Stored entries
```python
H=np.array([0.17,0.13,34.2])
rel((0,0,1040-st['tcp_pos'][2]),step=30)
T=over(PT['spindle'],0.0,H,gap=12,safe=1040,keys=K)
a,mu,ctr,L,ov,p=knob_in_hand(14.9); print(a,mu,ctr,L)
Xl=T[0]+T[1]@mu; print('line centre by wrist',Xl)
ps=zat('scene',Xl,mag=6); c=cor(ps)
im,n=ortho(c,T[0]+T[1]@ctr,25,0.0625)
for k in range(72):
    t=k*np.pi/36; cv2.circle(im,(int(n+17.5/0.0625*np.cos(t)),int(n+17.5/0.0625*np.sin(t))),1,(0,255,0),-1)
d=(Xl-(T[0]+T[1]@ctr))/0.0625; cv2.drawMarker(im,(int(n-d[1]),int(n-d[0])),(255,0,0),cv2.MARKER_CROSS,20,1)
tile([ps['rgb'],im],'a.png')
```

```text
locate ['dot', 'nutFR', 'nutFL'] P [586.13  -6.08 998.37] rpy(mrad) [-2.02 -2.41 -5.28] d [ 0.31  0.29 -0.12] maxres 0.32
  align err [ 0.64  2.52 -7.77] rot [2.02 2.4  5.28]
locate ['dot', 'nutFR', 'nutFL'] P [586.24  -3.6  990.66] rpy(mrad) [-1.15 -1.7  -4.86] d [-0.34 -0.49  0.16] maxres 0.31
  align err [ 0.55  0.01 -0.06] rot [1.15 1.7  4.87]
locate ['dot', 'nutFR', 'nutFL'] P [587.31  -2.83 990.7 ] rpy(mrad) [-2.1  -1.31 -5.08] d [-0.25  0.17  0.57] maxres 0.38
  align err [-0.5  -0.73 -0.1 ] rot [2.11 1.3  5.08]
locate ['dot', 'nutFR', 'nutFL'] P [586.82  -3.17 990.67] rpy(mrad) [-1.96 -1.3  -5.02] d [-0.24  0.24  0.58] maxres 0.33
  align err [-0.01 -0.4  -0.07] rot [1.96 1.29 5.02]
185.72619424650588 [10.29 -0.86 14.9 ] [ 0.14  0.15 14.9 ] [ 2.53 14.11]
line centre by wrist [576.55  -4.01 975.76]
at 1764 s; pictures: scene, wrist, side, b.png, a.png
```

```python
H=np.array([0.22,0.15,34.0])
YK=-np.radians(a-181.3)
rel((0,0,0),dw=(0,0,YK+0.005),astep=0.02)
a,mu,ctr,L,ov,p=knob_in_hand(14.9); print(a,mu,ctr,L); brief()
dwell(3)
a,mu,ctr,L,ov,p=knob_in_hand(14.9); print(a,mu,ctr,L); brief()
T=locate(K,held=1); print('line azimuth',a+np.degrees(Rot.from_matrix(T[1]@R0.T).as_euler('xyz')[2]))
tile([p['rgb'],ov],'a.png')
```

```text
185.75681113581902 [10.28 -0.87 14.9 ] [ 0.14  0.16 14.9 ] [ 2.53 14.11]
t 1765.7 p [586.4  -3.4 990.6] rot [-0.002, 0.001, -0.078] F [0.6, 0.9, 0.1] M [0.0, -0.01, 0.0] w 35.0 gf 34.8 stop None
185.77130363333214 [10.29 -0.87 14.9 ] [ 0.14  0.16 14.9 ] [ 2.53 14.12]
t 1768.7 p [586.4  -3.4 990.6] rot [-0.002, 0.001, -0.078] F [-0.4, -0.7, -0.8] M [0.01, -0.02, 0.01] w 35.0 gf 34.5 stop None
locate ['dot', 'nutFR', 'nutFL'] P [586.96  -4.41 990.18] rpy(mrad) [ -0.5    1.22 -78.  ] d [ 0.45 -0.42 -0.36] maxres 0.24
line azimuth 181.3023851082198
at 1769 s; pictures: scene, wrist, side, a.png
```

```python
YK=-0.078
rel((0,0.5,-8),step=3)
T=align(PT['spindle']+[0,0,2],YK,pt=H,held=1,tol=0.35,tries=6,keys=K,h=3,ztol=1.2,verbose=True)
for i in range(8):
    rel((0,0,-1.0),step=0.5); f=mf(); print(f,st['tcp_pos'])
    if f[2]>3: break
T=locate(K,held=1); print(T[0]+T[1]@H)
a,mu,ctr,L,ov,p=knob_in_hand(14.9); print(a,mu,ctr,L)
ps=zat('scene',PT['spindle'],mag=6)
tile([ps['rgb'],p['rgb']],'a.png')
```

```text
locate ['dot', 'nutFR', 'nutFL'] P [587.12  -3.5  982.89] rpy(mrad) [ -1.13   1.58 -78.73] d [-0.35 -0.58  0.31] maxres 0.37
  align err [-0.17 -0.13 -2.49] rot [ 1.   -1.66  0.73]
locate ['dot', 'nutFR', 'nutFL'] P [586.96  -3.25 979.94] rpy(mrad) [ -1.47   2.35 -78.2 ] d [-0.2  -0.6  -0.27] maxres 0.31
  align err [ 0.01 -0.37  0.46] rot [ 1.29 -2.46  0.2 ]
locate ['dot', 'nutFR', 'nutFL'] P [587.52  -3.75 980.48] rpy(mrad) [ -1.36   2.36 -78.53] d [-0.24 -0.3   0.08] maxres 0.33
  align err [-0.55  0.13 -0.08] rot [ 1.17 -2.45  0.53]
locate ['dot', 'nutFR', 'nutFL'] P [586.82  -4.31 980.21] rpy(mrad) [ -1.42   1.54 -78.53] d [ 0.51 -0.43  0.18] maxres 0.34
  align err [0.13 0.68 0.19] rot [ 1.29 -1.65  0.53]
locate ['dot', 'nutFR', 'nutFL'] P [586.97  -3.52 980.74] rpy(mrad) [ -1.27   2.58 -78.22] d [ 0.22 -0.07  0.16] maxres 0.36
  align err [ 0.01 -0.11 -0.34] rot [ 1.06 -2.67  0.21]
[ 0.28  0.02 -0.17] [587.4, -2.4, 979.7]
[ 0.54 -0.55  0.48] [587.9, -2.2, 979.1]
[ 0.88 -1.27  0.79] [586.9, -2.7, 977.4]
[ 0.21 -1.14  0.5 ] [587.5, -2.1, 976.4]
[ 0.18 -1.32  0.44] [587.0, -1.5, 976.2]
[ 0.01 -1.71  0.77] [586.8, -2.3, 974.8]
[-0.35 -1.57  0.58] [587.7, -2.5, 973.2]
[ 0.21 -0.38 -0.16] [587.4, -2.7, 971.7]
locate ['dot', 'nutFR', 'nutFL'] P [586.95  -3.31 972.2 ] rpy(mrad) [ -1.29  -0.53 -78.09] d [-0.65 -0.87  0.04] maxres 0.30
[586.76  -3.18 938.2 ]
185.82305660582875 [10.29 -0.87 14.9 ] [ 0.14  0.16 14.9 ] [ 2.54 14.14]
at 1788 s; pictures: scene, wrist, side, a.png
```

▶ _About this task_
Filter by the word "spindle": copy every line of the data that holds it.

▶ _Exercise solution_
T=over(PT['spindle'],0.0,H,gap=12,safe=1040,keys=K)
T=align(PT['spindle']+[0,0,2],YK,pt=H,held=1,tol=0.35,tries=6,keys=K,h=3,ztol=1.2,verbose=True)
ps=zat('scene',PT['spindle'],mag=6)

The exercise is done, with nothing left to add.